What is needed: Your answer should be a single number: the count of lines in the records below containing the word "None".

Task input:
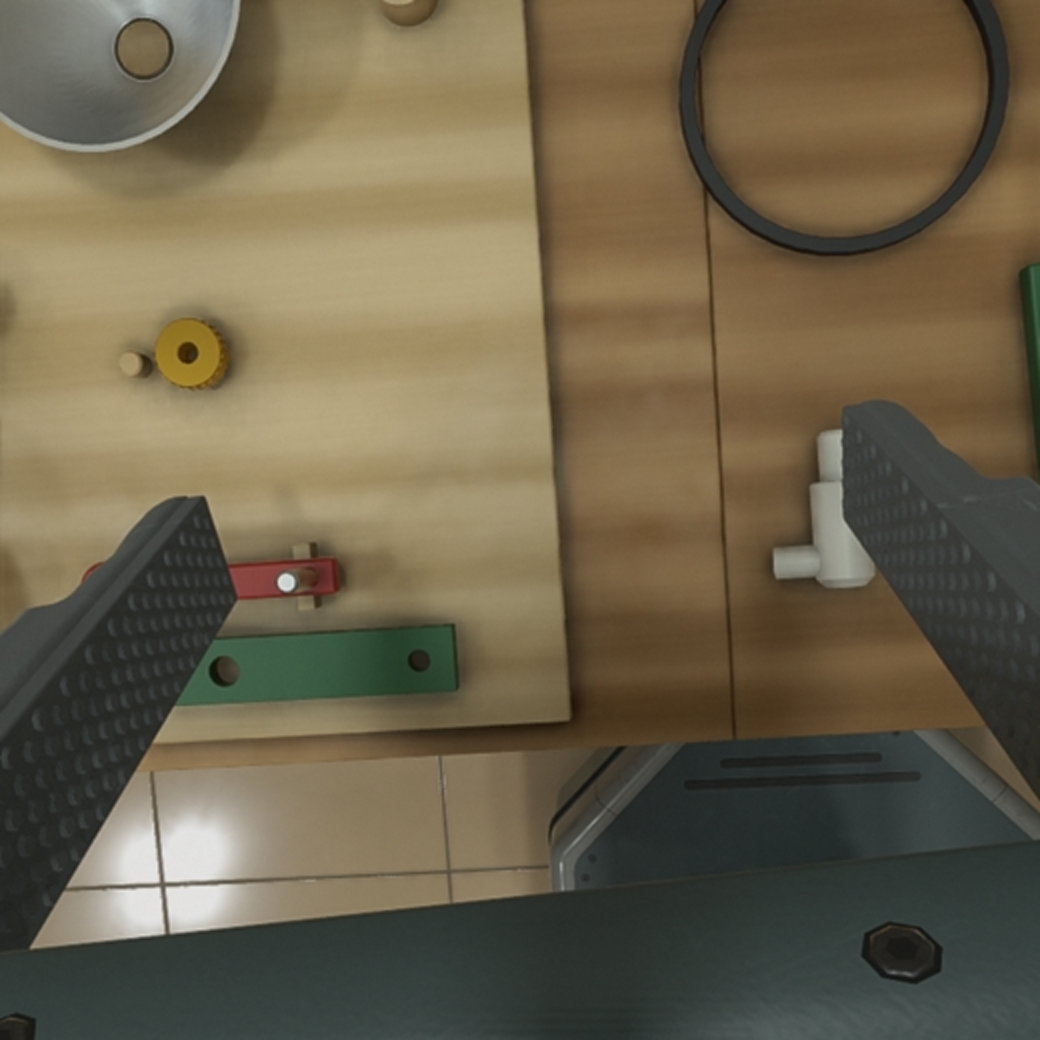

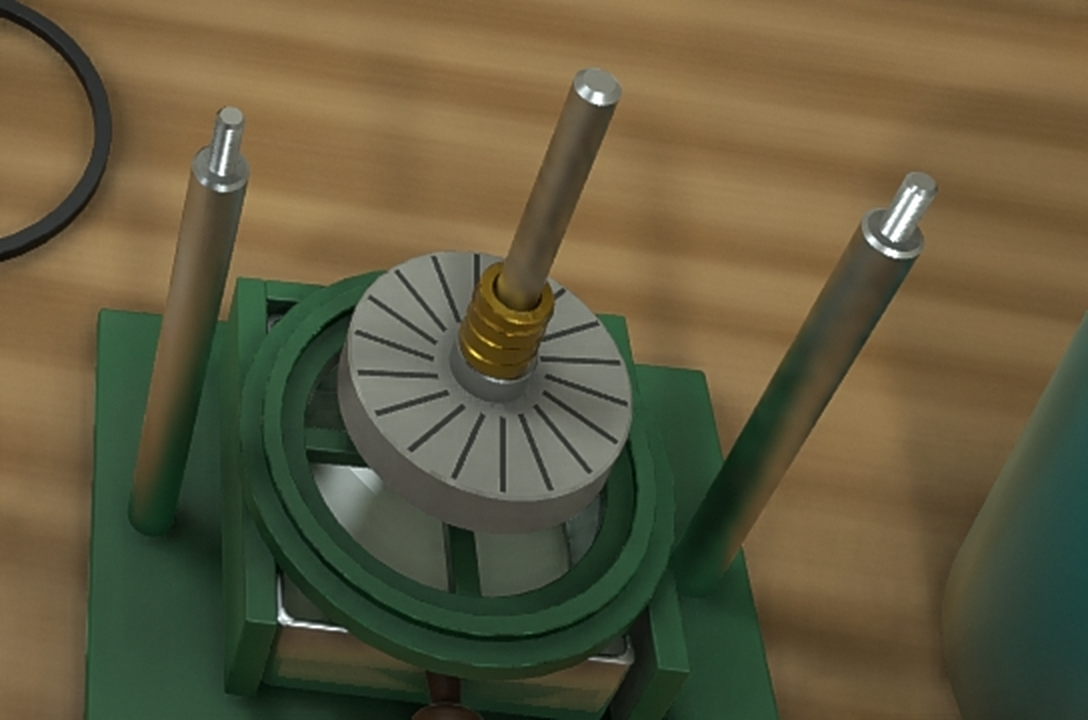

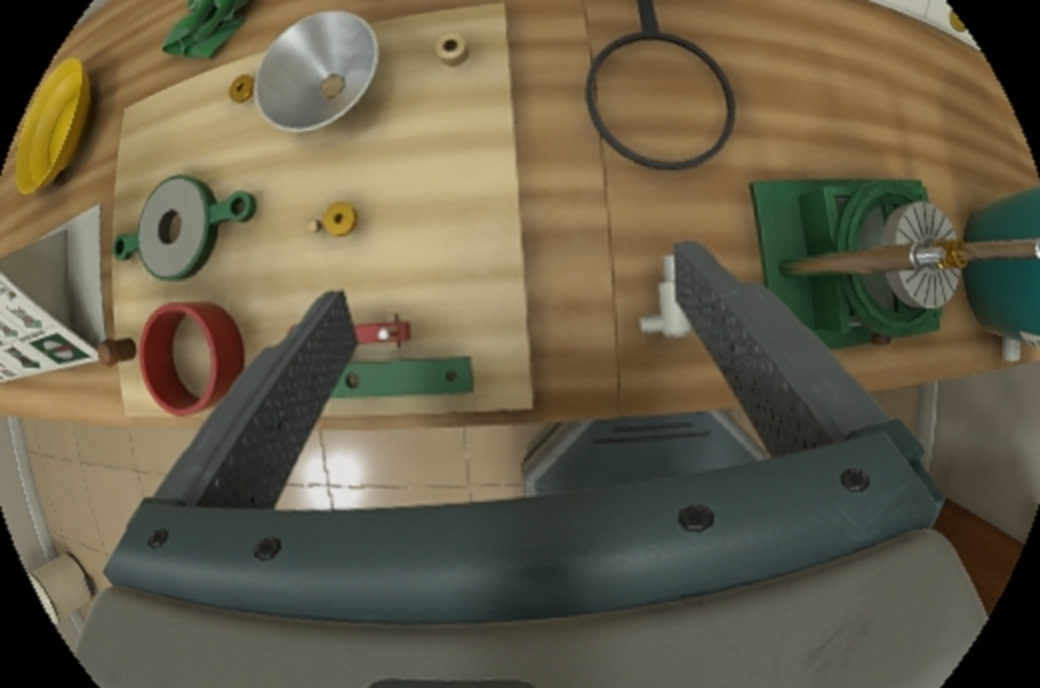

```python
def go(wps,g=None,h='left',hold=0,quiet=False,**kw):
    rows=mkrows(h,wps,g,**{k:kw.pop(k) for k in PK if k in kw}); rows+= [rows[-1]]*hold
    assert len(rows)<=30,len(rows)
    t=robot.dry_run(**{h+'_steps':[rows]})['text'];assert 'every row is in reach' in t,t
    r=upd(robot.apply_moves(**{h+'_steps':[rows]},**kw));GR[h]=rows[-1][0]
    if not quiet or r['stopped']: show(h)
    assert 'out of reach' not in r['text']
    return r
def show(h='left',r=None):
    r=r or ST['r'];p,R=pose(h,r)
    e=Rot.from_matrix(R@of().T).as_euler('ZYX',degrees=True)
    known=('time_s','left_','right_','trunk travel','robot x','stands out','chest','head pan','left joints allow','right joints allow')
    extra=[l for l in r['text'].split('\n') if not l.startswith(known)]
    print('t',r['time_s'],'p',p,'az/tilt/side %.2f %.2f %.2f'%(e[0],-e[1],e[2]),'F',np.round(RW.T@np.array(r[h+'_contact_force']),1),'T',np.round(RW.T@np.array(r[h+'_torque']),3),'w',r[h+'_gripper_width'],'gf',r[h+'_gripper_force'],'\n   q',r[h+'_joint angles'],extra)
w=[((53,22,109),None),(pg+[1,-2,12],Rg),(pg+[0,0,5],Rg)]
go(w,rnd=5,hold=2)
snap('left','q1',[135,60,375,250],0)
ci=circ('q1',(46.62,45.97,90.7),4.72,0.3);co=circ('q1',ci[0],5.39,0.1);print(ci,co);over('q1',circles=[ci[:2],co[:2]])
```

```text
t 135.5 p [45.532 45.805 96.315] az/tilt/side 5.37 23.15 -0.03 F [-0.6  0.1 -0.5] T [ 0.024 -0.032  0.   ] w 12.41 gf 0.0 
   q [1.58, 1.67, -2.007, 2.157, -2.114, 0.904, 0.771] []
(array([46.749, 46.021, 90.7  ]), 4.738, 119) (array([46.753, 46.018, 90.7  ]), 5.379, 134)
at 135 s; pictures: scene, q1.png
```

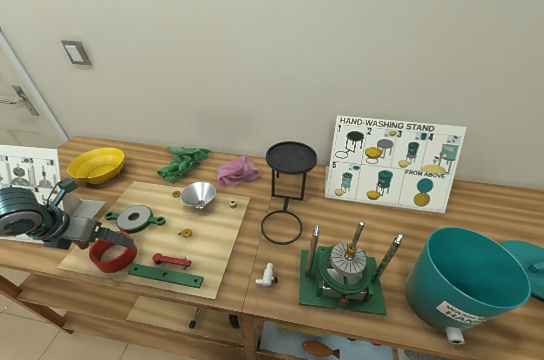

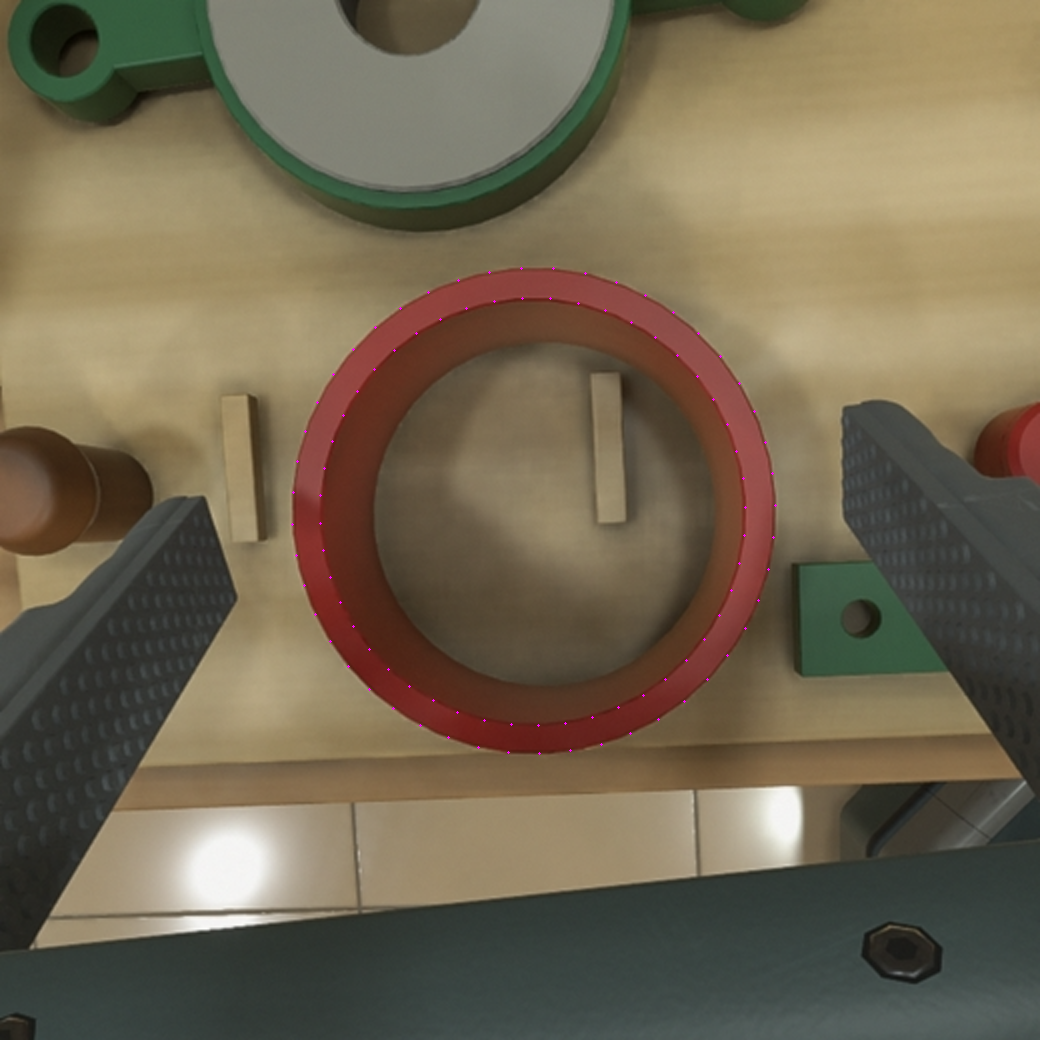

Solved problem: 3